この4つの国が有るこの大陸の名前をアスモデウス大陸と言うのよ」
「4つしか無いの?」
「小国を含めるともっと沢山あるわよ? ヨーイチに覚えられるかな?」
悪戯っぽい笑いをするレイ先生
「多分無理、他の大陸や魔族とかは?」
「魔族の国は別の大陸に有ると言われています、地図には載ってないの、どんな国でどんな魔族がいるかはわからないのよ。それこそ100年前にいた勇者様なら知ってるかもだけどね?」
ふむ、魔族の大陸は不明かあ。そう言えば、ファンタジーとかだと神国や聖都みたいな宗教的な国の名前が出てないよな? そう言うのは無いのかな?
「レイ先生、宗教色が強い国は無いの? 神国みたいな?」
レイ先生が驚いた表情を一瞬したが、直ぐにいつもの笑顔に戻って
「無いわ。ヨーイチここには師匠と私しかいない。他にこの世界の住人がいるところで神国の話はしてはだめよ?」
「何で?」
「禁忌だからとしか私は言えないの」
レイ先生は力無く笑っていた。
「禁忌? うーんまあいっか。じゃあ別の大陸に行く方法は無いの?」
禁忌って言っちゃだめって奴か? 何でだ? だけどレイ先生は話したくなさそうだしなあ。
「うーん船はあるだろうけど、そもそも他の大陸に行ったって話はあまり聞かないわねえ」
「ドラゴンとかに乗れたらすぐに行けそうじゃない?
「そう言う実験の為にワイバーンを飼い慣らしてるみたいだけど成果は上がってないみたい。先ずワイバーンが懐かないみたいなの」
あーワイバーンって爬虫類と同じかな? 爬虫類と同じなら慣れはするけど懐かないって言うしな。
「戦争とかは無いの?」
「小さい争いは有るけど戦争は無いわ。各国の武術を競う、武闘祭はあるけどね。」
戦争は無いのか、その辺は地球より良いな。武闘祭ってオリンピック的な奴かな?
「武闘祭で勝った国が有利になるとかないの?」
「あるわよ、有力な探索者や傭兵の育成に忙しいの。だから戦争何て無いのよ、そんな暇があったら鍛錬しないとだからね」
何と言う脳筋のための世界、脳筋やチート持ちには楽園なんだろうけど、ひ弱な俺からしたら迷惑な世界だ……。
「レイ先生、俺もっと強くなりたい。もしかしたら紗香さんや光一みたいに困っている転移者や転生者がいるかもしれない。助けてやりたいんだ」
「なら毎日ちゃんと修行しないとね?」
「もちろん!」
何だかんだ俺は修行が好きだ。前の世界でも修行漬けの毎日だったし。
♢
俺達はいつも通り畑仕事をしている
「光一女神の装備はどうしたんだ?」
「エレンさんに預けました」
光一が苦笑いをしている。何かあったのか?
「エレン爺に何かされたのか?」
「ドアの前で泣きながら装備を貸してくれって言われました、ちょっと怖かったです」
厳つい顔の爺さんが泣きながらドアの前にいるとか、ホラーだな。怖すぎる、夜トイレ行けなくなるわ!

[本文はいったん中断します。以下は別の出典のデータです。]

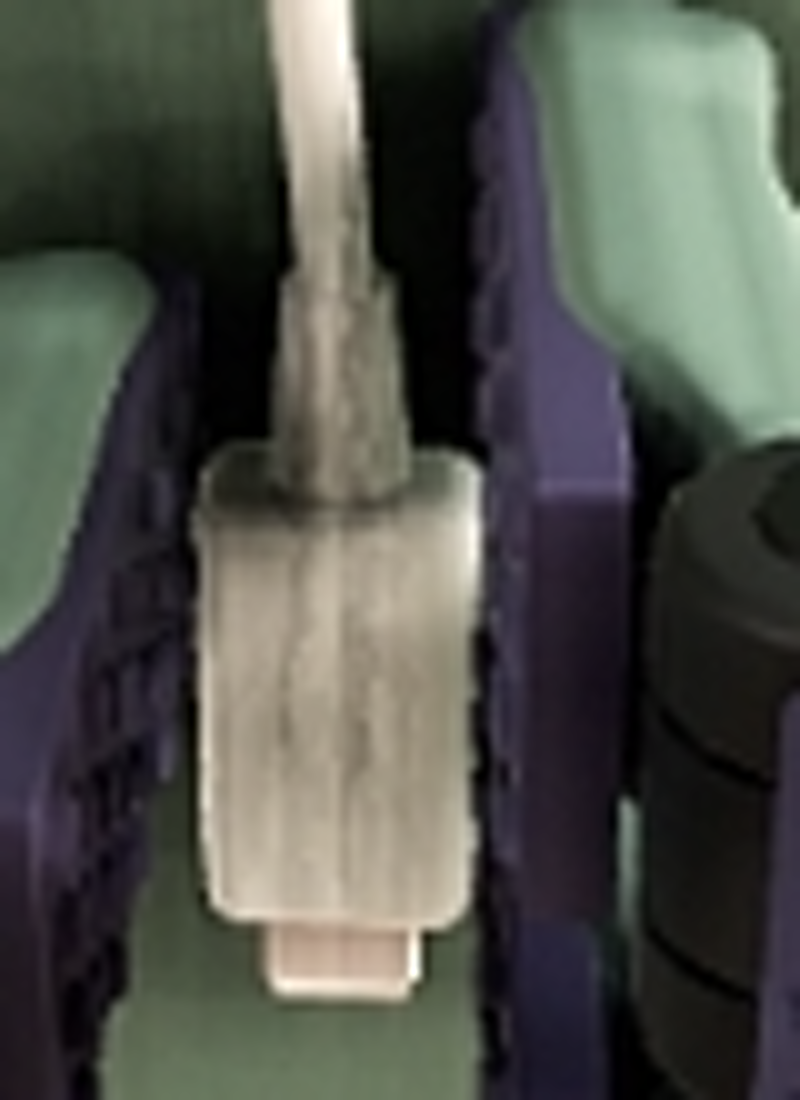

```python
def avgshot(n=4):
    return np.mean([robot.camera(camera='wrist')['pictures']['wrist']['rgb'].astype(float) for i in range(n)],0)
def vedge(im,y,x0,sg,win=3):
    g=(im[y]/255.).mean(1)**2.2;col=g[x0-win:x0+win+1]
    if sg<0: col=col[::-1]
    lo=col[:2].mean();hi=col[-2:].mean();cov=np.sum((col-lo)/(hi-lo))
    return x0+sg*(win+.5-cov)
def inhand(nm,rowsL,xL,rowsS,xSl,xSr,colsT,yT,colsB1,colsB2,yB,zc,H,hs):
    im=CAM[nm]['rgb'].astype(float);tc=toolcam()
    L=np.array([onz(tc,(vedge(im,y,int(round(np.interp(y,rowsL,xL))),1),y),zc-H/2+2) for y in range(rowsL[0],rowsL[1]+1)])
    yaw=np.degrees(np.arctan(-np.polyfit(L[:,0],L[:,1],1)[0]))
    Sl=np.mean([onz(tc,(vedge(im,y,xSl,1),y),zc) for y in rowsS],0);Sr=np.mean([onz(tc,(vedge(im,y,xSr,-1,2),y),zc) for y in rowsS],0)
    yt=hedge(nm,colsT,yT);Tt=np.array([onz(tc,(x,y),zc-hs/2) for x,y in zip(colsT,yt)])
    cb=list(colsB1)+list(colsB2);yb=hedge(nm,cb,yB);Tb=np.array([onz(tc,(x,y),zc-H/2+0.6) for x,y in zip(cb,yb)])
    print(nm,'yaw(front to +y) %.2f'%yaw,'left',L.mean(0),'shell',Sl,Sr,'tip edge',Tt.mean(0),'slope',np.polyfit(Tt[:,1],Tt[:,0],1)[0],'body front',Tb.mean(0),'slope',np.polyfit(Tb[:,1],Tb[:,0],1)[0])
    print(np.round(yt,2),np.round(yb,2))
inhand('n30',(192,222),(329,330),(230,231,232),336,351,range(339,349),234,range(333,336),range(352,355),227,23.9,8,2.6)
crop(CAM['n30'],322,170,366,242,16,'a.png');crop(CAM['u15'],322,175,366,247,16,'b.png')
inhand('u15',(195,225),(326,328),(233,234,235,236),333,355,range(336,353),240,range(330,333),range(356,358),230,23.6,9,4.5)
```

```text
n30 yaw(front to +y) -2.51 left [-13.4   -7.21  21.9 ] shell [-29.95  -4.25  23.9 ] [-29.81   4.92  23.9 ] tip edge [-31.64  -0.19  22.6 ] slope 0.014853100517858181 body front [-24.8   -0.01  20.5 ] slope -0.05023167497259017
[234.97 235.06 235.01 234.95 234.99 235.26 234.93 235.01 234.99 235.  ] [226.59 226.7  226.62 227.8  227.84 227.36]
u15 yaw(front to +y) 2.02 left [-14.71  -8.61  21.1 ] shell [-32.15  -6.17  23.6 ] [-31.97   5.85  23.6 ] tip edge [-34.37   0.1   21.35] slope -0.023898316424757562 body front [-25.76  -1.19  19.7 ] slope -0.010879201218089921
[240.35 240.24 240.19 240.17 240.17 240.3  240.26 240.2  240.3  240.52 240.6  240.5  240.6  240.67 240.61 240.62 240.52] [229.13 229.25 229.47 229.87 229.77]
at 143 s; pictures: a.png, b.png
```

「それは怖いな。あんな顔した奴がドアの前で泣き喚くとか嫌すぎる」
「はははは。なので装備はエレンさんに預けました。
「エレン爺いなら無理を通して破壊しそうだけどな、新しい素材だ! って言いながら」
バキーン!!
「すげえ音がしたな」
「ええ凄い音でしたね」
「エレン爺いさんの工房からだよな?」
「そうですね、凄く嫌な予感がします」
「奇遇だな俺もめちゃくちゃ嫌な予感がする」
2人は畑仕事を放り出し、エレン爺いの工房へ走った。